Di fronte a tutte le testimonianze papiracee e archeologiche, appare netta la discrepanza con i risultati ottenuti da Spinello Aretino: la sua Santa Caterina è una bellissima fanciulla toscana della seconda metà del Trecento che si muove in ambienti e luoghi a noi noti – il monte Sinai ci appare molto più toscano che africano! – ma assai lontani dai panorami desertici d’Egitto.
È proprio da questa osservazione che è nata la prima idea di questa esposizione, resa possibile grazie alla sinergia fra il Comune di Bagno a Ripoli e l’Istituto Papirologico «Girolamo Vitelli», prestigiosa istituzione dell’Università di Firenze, che si occupa di recuperare, conservare, e studiare il materiale papiraceo proveniente dall’Egitto, specificamente di epoca greco-romana.

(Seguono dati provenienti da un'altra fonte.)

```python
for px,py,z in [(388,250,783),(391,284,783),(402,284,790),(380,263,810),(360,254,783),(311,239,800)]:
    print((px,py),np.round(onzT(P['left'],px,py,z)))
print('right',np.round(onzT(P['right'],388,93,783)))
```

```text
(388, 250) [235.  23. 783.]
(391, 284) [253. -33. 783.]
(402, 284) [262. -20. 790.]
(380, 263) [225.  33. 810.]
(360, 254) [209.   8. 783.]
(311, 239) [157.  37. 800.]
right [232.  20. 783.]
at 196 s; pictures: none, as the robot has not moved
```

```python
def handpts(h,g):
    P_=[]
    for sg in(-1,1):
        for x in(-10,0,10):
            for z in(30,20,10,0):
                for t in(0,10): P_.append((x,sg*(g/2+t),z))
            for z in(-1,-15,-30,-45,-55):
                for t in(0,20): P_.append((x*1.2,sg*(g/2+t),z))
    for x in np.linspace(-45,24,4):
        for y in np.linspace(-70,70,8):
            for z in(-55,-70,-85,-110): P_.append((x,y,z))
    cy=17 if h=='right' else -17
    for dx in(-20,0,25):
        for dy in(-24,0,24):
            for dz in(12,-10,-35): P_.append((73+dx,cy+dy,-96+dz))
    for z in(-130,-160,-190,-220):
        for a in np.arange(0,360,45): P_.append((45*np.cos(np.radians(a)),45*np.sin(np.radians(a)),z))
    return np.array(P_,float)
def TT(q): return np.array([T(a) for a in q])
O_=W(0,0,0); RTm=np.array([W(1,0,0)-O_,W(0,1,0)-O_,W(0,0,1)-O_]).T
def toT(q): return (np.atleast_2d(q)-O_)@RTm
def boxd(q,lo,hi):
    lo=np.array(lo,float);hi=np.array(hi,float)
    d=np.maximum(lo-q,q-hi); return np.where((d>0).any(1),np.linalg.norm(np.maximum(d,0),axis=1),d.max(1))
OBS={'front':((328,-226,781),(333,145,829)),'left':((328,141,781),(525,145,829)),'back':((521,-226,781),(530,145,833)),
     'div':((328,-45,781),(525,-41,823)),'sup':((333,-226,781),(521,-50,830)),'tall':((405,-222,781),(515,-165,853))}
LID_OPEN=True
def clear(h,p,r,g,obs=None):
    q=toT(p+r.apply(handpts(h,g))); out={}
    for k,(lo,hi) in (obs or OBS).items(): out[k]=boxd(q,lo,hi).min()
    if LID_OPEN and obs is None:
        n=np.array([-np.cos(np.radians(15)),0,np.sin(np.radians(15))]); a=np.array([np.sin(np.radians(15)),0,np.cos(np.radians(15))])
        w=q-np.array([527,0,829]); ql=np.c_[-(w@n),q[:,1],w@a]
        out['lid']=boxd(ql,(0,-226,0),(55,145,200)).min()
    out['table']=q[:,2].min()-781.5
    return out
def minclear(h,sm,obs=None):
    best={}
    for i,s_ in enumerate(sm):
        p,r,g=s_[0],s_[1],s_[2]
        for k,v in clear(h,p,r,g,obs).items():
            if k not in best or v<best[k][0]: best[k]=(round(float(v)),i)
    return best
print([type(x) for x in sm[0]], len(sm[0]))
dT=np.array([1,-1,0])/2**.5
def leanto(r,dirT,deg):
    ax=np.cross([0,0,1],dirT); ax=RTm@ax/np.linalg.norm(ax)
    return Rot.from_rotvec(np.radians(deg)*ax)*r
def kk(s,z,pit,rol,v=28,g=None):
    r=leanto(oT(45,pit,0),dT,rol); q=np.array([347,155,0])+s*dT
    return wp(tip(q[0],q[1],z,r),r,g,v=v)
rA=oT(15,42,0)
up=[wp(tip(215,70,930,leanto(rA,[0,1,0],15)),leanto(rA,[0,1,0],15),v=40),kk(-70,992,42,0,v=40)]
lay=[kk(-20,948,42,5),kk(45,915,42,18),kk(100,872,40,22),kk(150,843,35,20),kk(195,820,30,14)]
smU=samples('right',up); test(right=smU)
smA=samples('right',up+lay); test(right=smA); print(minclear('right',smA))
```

Il percorso, suddiviso in quattro sezioni, ci permette di avere una visione ‘realistica’ e ‘tangibile’ della possibile vita della Santa: nella prima sezione scopriremo come e quali potevano essere i libri su cui formò la sua cultura, prima scolastica, poi più specialistica e quasi universitaria; da dove proveniva la ricchezza della sua famiglia; quali erano gli abiti che indossava, gli oggetti della sua toelette, o delle sue mansioni femminili, e perfino quali alimenti era solita consumare, e quali potevano essere i suoi divertimenti nel tempo libero.
Nella seconda sezione ci avvicineremo al momento clou della sua vita, quello che dà l’avvio a tutta la sua vicenda: l’incontro con l’imperatore che impone a lei e a tutti i cittadini dell’impero di fare sacrifici agli idoli pagani; e nella terza il Martirio con le ruote, che sono diventate il suo simbolo iconografico più diffuso.
Infine la quarta sezione, intitolata Pagani Vs. Cristiani, che evidenzia l’incontro e lo scontro fra i due modi assai diversi, eppure complementari, di intendere l’umano e il divino.
Il materiale esposto, frammenti papiracei e reperti archeologici, è tutto di proprietà dell’Istituto Papirologico, con tre sole eccezioni: due frammenti appartengono alla Biblioteca Medicea Laurenziana, e uno proviene dalla Biblioteca Apostolica Vaticana, che eccezionalmente lo ha concesso in prestito.
Certamente tutti questi reperti non possono essere veramente appartenuti a Santa Caterina: la Santa è una di quelle figure di cui la Chiesa stessa dubita l’esistenza, e, anche accettando l’ipotesi della sua reale esistenza, se davvero era figlia di un re, avrà avuto ben altra suppellettile e abiti ben più preziosi. Quel che emerge, però, è certamente sufficiente a ricreare l’ambiente sociale e il contesto culturale nel quale mille ‘Caterine’ avranno vissuto, e il percorso espositivo ci offre la possibilità di dare forma, quasi tridimensionale, alla parola scritta, e, viceversa, di dare un nome alle figure evocate dalle immagini.
Della mostra è disponibile il catalogo, “Santa Caterina d’Egitto. L’Egitto di Santa Caterina” (Firenze, Polistampa Edizioni, 2017).